Сваты явились в половине восьмого. Вместе с отцом Грабова пришел сам Ефим Матвеевич Конюхов, принес полусладкое шампанское и собственную клюквенную настойку. Аграфена Петровна, не ожидая увидеть главу администрации, засмущалась; на столе, мол, лишь скромное угощение, хотя из разносолов имелись соленые белые грузди, маринованные белые грибы, соленые огурчики, черемша, капуста, горячие, из печи, шаньги с картошкой, пирог с рыбой, редька белая, тертая со сметаной и чесноком, морковь с кедровыми орехами и с клюквой и прочая и прочая снедь. У гостей глаза разбежались, и они потребовали самогона, что тут же было исполнено, и минут двадцать пили за здоровье хозяйки, ее дочери да поминали добрым словом безвременно погибшего хозяина, которого и Конюхов, и Грабов-старший хорошо знали.

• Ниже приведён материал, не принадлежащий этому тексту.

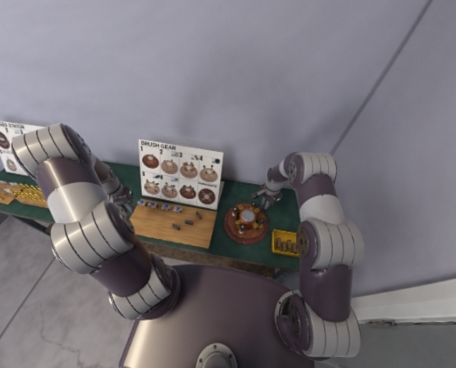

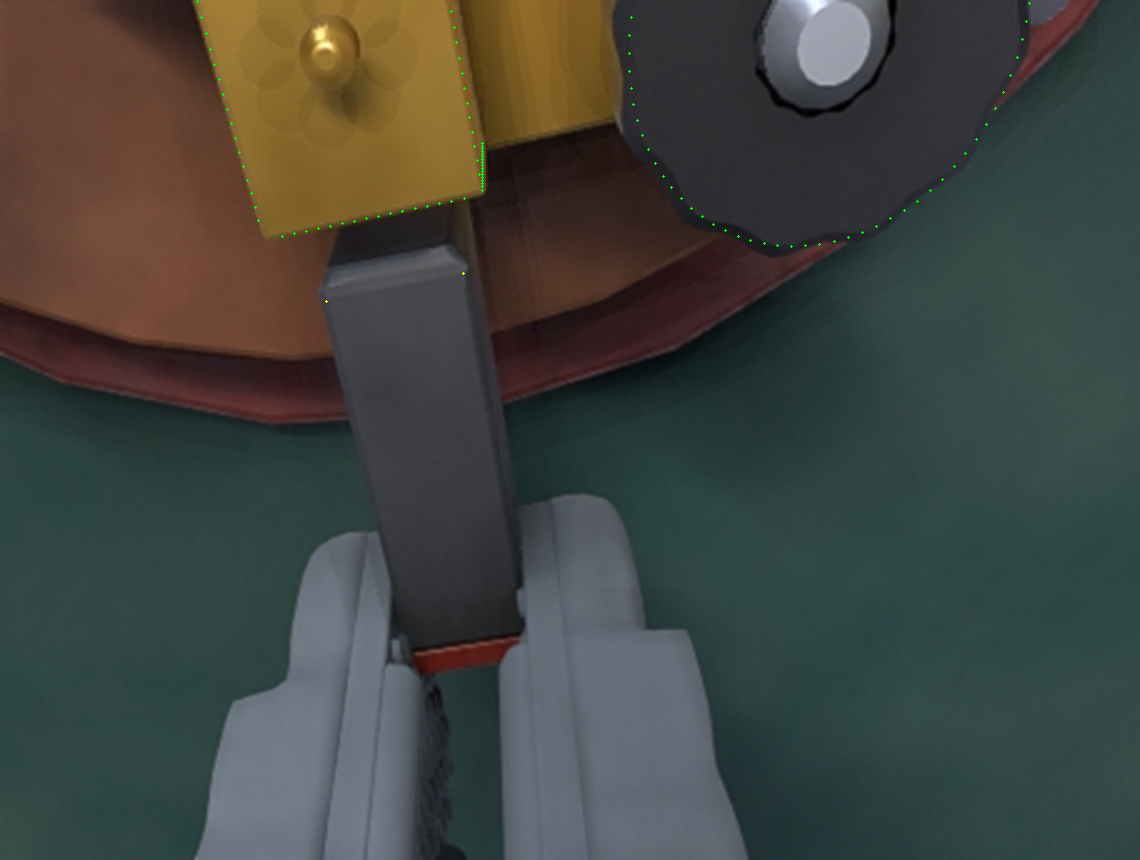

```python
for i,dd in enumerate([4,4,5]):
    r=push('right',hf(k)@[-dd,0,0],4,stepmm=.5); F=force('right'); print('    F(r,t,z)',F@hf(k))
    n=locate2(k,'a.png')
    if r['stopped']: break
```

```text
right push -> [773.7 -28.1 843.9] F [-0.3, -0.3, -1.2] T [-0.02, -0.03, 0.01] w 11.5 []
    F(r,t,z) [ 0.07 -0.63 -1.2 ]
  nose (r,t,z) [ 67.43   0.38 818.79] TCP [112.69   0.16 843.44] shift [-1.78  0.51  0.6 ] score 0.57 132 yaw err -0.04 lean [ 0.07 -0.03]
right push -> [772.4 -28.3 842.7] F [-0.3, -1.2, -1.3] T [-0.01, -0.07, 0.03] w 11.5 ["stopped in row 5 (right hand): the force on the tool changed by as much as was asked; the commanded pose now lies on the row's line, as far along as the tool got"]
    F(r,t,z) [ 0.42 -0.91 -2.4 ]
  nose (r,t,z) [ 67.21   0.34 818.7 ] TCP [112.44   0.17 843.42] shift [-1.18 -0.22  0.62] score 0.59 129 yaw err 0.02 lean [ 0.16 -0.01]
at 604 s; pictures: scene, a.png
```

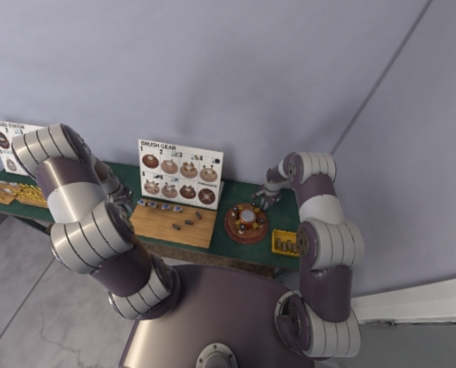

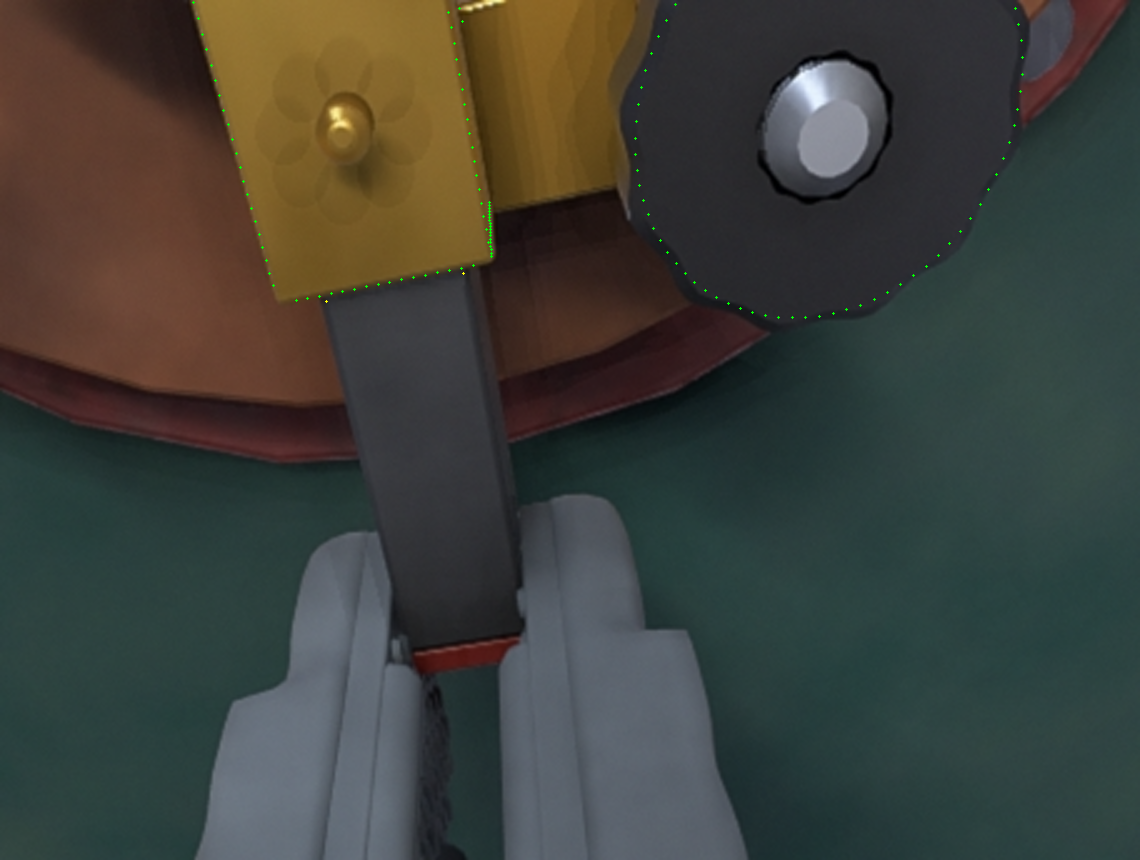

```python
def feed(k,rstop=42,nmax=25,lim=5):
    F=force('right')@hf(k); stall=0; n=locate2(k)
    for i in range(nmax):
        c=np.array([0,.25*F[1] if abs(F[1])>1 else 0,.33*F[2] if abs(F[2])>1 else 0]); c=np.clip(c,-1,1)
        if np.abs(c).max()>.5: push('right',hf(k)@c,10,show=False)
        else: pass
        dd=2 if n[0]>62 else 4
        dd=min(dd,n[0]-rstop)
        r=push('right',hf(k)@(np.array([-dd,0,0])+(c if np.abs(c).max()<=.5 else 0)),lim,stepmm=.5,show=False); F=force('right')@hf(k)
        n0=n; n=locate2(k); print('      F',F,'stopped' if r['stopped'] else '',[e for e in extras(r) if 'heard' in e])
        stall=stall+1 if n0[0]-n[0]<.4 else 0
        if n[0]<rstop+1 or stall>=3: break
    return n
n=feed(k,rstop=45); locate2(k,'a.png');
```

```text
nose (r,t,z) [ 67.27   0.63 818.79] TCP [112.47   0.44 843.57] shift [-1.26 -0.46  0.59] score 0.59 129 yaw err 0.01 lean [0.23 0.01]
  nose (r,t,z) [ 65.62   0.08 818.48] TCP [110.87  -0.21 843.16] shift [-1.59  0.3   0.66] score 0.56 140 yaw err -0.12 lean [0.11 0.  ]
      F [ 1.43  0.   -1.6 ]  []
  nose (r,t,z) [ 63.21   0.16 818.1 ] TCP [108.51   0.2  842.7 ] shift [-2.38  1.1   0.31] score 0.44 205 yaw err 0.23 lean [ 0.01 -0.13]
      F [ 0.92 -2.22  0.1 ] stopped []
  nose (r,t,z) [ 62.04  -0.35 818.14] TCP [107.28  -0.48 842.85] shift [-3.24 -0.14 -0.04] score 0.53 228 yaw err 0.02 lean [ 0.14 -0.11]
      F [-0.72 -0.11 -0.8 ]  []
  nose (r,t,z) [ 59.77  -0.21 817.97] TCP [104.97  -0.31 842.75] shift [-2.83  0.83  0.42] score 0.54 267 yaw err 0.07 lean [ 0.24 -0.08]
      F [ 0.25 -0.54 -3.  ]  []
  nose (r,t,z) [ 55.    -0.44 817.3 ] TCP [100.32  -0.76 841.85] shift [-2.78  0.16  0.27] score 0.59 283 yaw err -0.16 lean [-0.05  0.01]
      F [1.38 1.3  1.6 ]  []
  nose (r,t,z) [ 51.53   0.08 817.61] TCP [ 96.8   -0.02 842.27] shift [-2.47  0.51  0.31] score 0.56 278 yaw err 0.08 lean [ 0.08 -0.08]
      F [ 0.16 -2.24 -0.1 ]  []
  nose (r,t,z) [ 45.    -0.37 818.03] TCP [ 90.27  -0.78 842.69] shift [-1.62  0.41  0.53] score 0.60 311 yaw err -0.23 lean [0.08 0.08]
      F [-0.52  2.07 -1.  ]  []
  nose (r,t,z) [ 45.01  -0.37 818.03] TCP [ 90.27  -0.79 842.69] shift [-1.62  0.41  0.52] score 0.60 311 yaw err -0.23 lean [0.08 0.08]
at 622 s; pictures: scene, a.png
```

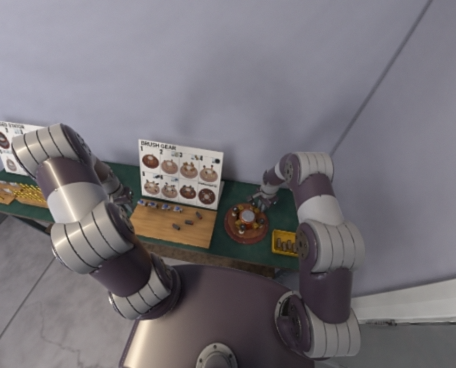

Ефиму Матвеевичу было известно, что хирург Кузовлев неровно дышит к медсестре, но Петру Грабову, лучшему бригадиру рыбацкой артели, воину-орденоносцу Конюхов отказать не смог. А потому, хорошо выпив и закусив, гости не мешкая приступили к делу. Воспели целую оду жениху, отметили красоту невесты, помянув добрым словом оба рода, которые так и просятся к соединению.
Аграфена Петровна, выпив пару рюмок сладенькой, но крепкой клюквенной настойки, раскраснелась всем лицом и согласно кивала речам гостей в знак подтверждения головой, искоса поглядывая, на
дочь, которая сидела с бесстрастным лицом, словно речь шла не о ней, а о ком-то постороннем.
Выпив за дом Нежновых, за стол — полную чашу, сваты словно выдохлись. Левый глаз Ефима Матвеевича после пятого стакашка самогона светло засверкал, а кончик носа предательски покраснел, и он умолк на полуфразе, уставившись на Аграфену Петровну и требуя ее немедленного ответа:
— Что уж говорить, — выдержав паузу, неожиданно громко запела она и прослезилась, — одна крови-ночка у меня на весь белый свет, так как ей счастья не желать, как о добром муже не думать. Жил бы Василий Терентьич, он бы уж рассудил строже, а у меня теперь одна забота — помочь с внуками да самой следом за мужем отправиться. Сниться что-то часто он стал в последнее время. Придет во сне, сядет в отдалении и молчит, пристально так смотрит, точно желает знать, каково без него. Видно, и я к нему скоро отправлюсь, примета такая. Он ничего не говорит, а все без слов понятно!
Она нарочно увела разговор в сторону, давая время дочери подумать и подготовить достойный ответ. Таким людям не ответишь «не хочу, не выйду!», нужна веская причина для отказа, чтобы столь уважаемые гости не оскорбились.
— Так-вы не прочь, Аграфена Петровна, отдать
свою дочь за моего Петра? — спросил Грабов-старший.
—Я-то не против, я бы с радостью, да о том теперь у невесты спрашивают, ей с мужем жить, — с тяжким вздохом ответила она, и ее ответ не предвещал ничего хорошего.
Грабов-старший нахмурился, взглянул на Ефима, призывая его прийти на выручку.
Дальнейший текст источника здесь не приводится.